The high-profile public investments that China is promoting are in the end little more than jobs programs for Chinese infrastructure companies. The first priority of the New Silk Road is the creation of jobs in China. The Chinese government is eager to fund pipelines and railroads radiating outward from China’s impoverished western provinces, but private investment will not follow. And there are serious doubts about the Chinese government’s fiscal capacity to keep up its current levels of public investment.
The main driver of East Asia’s massive economic growth has been private sector economic integration, not uneconomic public investment. If Russia wants its economy to be more like those of South Korea, Japan, and Taiwan it should promote the participation of Russian companies in Asian cross-border supply chains. Becoming more like Korea or Japan would imply a doubling or tripling of Russian GDP per capita. Becoming more like China would be a big step backward.
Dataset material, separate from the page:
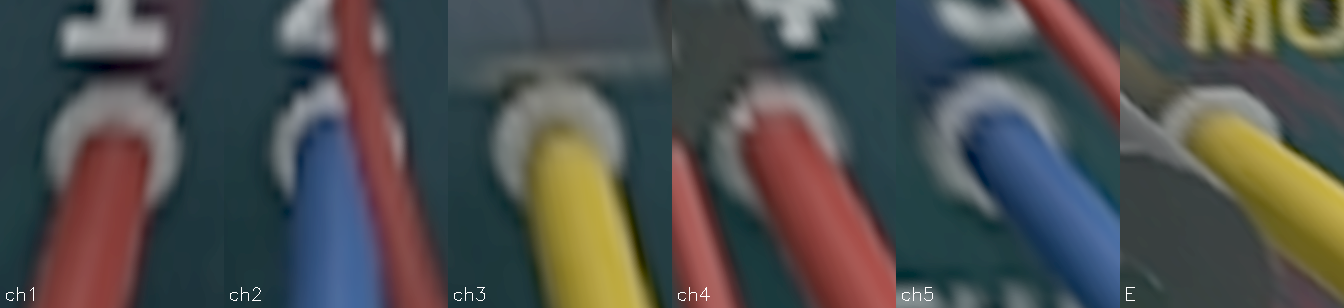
Russia and China have been locked in a contest for control over the Asian interior for almost four centuries. The old contest in previous centuries was one of military domination. Thankfully, that era is over. The new contest in the 21st century is one of economic development. Russia is well-placed to succeed in this new era. But to counter China’s New Silk Road Russia has to do more than just play the junior partner in Chinese state projects. Russia has to join the Asian economy. That means supporting its private sector in reaching out across borders to integrate Russia into the East Asian economic miracle.